In the time of the Roman occupation of Great Britain the Highlands were almost destitute of agriculture. That some corn was grown is manifest, from the ancient querns or hand-mills found everywhere. The possessions of the Highlanders then principally consisted of herds of cattle. Tradition says that cheese and butter supplied the place of bread and butter, and that a sort of pudding was made of blood taken from living cattle and mixed with a little meal. These, with meat and milk, formed the diet of the people. When the Highlands became more settled, agriculture increased, more corn was grown, and oatmeal, in some form or other, became a leading article of food.
The cattle of the Highlanders were mostly of the small black kind. Now-a-days there is a mixture of other breeds amongst the crofters' stock, and since the introduction of the black-faced sheep the cattle have become less numerous. The practice of drawing blood from living cattle was universal in the Highlands, even in 1730, when Captain Burt wrote his "Letters," and Pennant noticed the same usage in 1772. In Gairloch the practice continued to the beginning of the nineteenth century, if we may trust the evidence of the old inhabitants. At the east end of "the glen" (the narrow pass about half way between Gairloch and Poolewe), there is a flat moss called to this day Blar na Fala, or "the bog of the blood," because this was a usual place for the inhabitants to assemble their cattle and take blood from them. At Tournaig also a place is still pointed out where the natives used to bleed the cattle landed here from the Lews. This barbarous mode of obtaining blood as an article of food, affords striking evidence of the miserable poverty of the old days.
There was a pernicious practice much in vogue amongst the small farmers here up to the beginning of the nineteenth century; they let their cows for the season to a person called a "bowman," who engaged to produce for every two cows, one calf, two stones of butter weighing 24 lbs.
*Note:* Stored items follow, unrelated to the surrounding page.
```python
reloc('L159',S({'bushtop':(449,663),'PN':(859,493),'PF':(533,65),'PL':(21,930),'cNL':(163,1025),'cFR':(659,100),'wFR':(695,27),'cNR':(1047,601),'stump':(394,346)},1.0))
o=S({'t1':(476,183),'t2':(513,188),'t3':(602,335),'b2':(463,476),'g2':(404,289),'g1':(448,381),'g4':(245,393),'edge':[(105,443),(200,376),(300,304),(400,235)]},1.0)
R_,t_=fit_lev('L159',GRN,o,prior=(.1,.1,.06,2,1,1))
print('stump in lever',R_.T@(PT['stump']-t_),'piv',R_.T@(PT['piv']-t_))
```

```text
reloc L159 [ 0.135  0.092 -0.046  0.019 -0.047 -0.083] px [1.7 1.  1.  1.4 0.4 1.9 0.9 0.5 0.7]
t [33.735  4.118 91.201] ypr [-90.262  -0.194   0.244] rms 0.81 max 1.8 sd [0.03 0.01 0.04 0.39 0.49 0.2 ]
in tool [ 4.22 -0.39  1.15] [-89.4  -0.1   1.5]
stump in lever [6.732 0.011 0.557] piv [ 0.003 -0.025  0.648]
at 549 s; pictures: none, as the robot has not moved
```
English, and four stones of cheese. The calf was generally starved, and during winter the cattle got food sufficient only to keep them alive.
Before the great sheep-farms were established, the Gairloch people always took their black cattle to the shielings on the hills to feed on the upland pastures. It was generally the younger people who accompanied the cattle; they went up to the shielings when the spring work of the crofts was finished, about the end of May, and remained to the end of August, when they brought the cattle home again. There is an air of romance about the life at the shielings. Miss Harriet Martineau, in her "Feats of the Fiord," draws a charming picture of the similar life in Norway. But in Gairloch it cannot have been very desirable; the shieling bothies, of which many remains are left, were indeed miserable dwellings. Dr Mackenzie says:—"Well do I remember the dreadful shieling bothies, and I can hardly yet believe that heaps of strong healthy people actually lived and throve in them."
Sir George Steuart Mackenzie, writing in 1810, tells us that the present system of sheep-farming was introduced into Ross-shire by Sir John Lockhart Ross of Balnagown about 1775. Many evictions of smaller tenants took place, and much resistance was aroused. The first sheep-farm in Gairloch was started about 1810 at Letterewe, under the management of Mr John M'Intyre, who was much praised by Sir G. S. Mackenzie for his activity and good management, as well as his successful cultivation of the land about his place of residence,—"in every department of inclosing, draining, and management, he evinced judgment and knowledge of the best principles of agriculture."
The commencement of sheep-farming in Gairloch does not seem to have been accompanied by any noticeable friction. If one or two small townships were abolished to make way for the sheep-farmer, the inhabitants had other more desirable quarters provided for them. The population of Gairloch steadily increased from the date when sheep-farming began.
Recently several sheep-farms have been forested for deer, i.e. the sheep have been removed, and to-day the only large sheep-farm is that of Bruachaig above Kenlochewe; but there is a considerable extent of ground the pasturage of which is held by the crofters and by some smaller farmers, all of whom, both crofters and farmers, possess a number of sheep.
Sheep, unlike cattle, cause a rapid deterioration in the quality of the pasturage, so that the number of sheep any particular ground will maintain in health is said to diminish annually, i.e. if it be stocked to its full extent. In Gairloch it generally requires ten acres of hill pasture to support one sheep.
It is certain there were sheep in Gairloch centuries before the black-faced sheep were introduced. The original sheep were of small size, and had pink noses and brownish faces; their coat varied in colour; they were kept in houses at night for protection from wolves, and later on from foxes. This original native breed of sheep is now unknown in Gairloch; some of them are still to be seen in St Kilda. The late laird of Dundonell gave me a description of the St Kilda sheep, which exactly agreed with my own observations. He said they were "of every size, shape, and colour, from a hare to a jackass." In the present day the sheep in Gairloch are of the black-faced and cheviot breeds (with some crosses), probably in almost equal proportions.
There are twenty-seven farms entered in the County Valuation Roll as at present existing in Gairloch. There are sheep on all of them except one, viz., that attached to the Kenlochewe Hotel, which is a purely dairy farm; all of them have some arable land; several are club farms.